Friday, December 8, 2017

Ivy by Katherine Coville, illustrated by Celia Kaspar

Ivy and her grandmother live in a cottage at the edge of the village of Broomsweep. Unlike the rest of the village, their cottage is untidy, their porch step is not swept twice a day (or sometimes at all!), and their garden is a wilderness. But Ivy and her grandmother are happy there, helping animals (and sometimes people), making potions from the weeds and herbs in the garden, and sometimes even seeing a magical animal or two.

But when the new queen announces a competition for the best village, the other inhabitants of Broomsweep (especially the persnickety mayor's wife, Mistress Peevish) think that their village would be just perfect - if Ivy and her grandmother cleaned up their cottage, weeded the garden, and got rid of all those dirty animals. Especially the magical ones! When a crash-landing griffin and a dragon with a cold show up, exiled from their own villages, things go from bad to worse. Will the villages send Ivy and all her friends away? Or will the magical creatures manage to save the day?
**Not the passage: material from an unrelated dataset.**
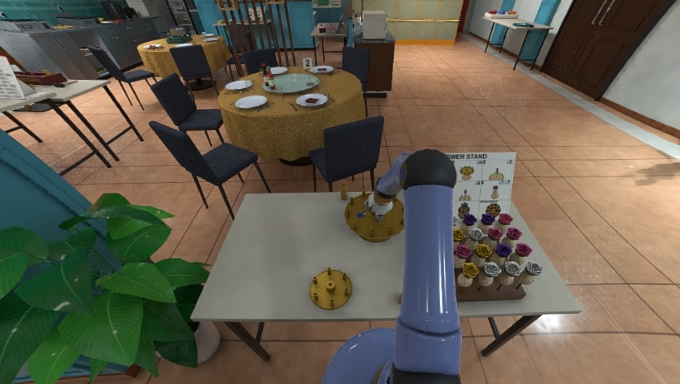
Black and white pictures show a cute, round-cheeked girl, her plump grandmother, and the creatures that take refuge at their home. This is a little past a beginning chapter book, coming in at 134 pages, but it will still appeal to that demographic. It's an intermediate reading level and has a sweet and humorous tone.
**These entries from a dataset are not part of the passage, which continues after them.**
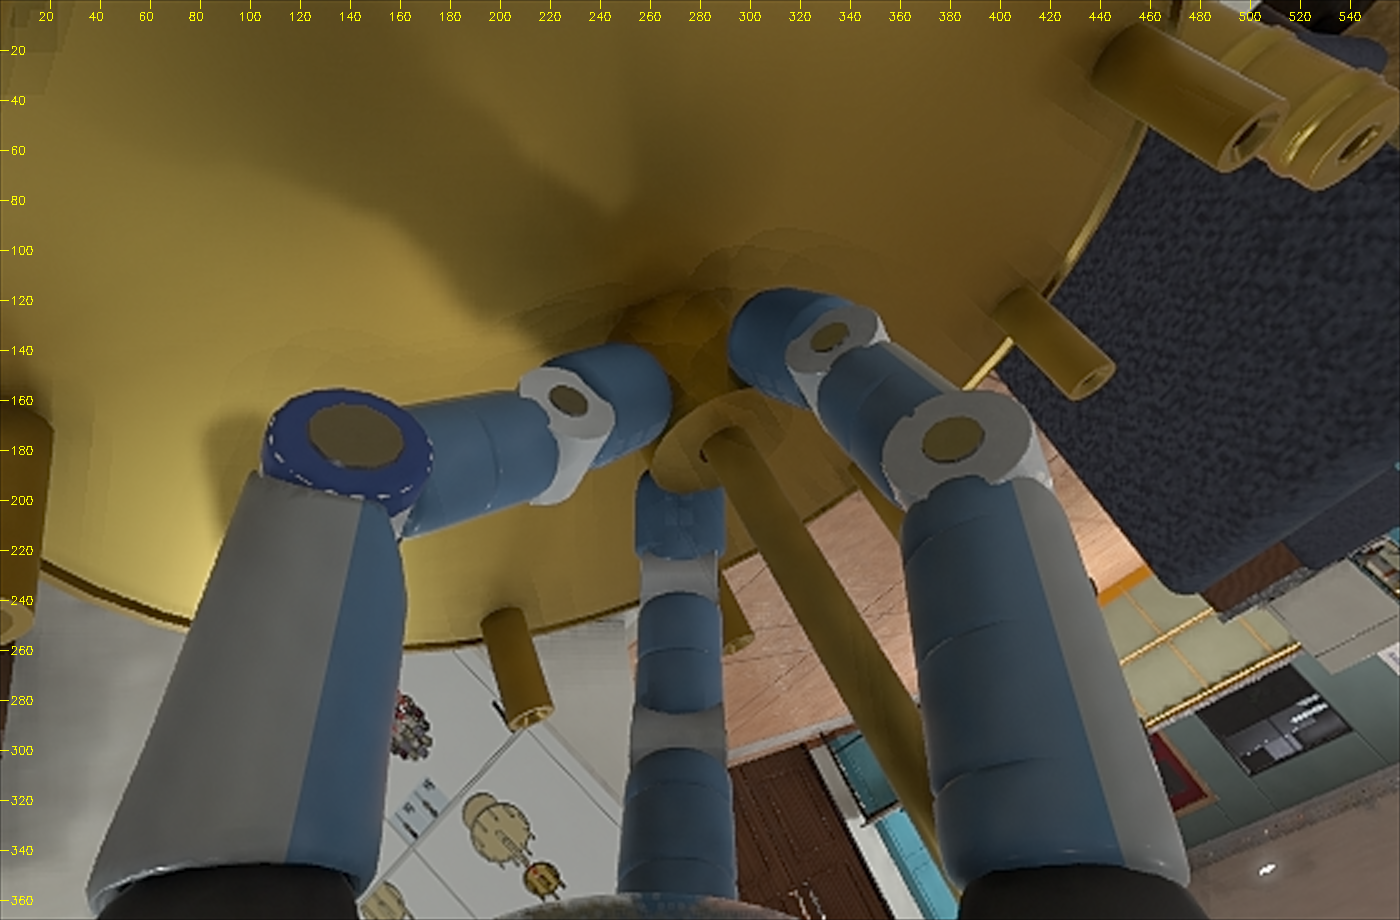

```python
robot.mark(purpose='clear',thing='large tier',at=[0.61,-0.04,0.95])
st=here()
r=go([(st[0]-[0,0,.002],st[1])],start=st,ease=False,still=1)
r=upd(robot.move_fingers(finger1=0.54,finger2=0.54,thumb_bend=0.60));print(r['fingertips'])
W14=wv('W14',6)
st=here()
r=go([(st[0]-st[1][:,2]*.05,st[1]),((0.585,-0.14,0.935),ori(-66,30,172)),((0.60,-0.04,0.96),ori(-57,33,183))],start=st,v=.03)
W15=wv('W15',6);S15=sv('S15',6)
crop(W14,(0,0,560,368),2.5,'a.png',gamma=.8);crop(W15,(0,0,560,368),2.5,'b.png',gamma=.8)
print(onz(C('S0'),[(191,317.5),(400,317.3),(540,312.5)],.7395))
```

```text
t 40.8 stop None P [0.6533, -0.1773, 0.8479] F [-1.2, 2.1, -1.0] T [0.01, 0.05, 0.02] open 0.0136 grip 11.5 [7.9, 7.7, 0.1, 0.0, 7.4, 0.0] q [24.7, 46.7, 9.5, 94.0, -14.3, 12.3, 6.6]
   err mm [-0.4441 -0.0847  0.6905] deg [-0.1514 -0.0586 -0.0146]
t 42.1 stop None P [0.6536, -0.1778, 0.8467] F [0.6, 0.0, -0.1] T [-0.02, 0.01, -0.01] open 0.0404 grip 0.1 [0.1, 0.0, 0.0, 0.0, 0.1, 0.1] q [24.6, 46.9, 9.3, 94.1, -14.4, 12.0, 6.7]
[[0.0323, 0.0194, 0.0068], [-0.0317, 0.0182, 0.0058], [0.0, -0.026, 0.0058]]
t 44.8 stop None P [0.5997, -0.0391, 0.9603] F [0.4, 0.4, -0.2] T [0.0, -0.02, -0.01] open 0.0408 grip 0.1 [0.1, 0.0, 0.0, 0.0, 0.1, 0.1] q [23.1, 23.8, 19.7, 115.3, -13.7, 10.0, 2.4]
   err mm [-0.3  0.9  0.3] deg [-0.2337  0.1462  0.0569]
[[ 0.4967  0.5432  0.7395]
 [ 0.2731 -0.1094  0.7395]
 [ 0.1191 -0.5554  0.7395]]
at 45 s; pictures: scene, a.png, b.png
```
The griffin (and his protective declarations about Poof, the little white dog), and the good-natured but sinus-challenged dragon are delightful characters with humor and charm. Ivy is a sweet child, although I found her grandmother's cheerful indifference to the gathering annoyance and anger of the villages to be a little alarming.

Verdict: There are other magical animal titles that I would recommend first - the Magical Animal Adoption Agency by Kallie George and Zoe and Sassafras by Asia Citro - but if you have lots of fans of this type of story it's a fun addition to the genre.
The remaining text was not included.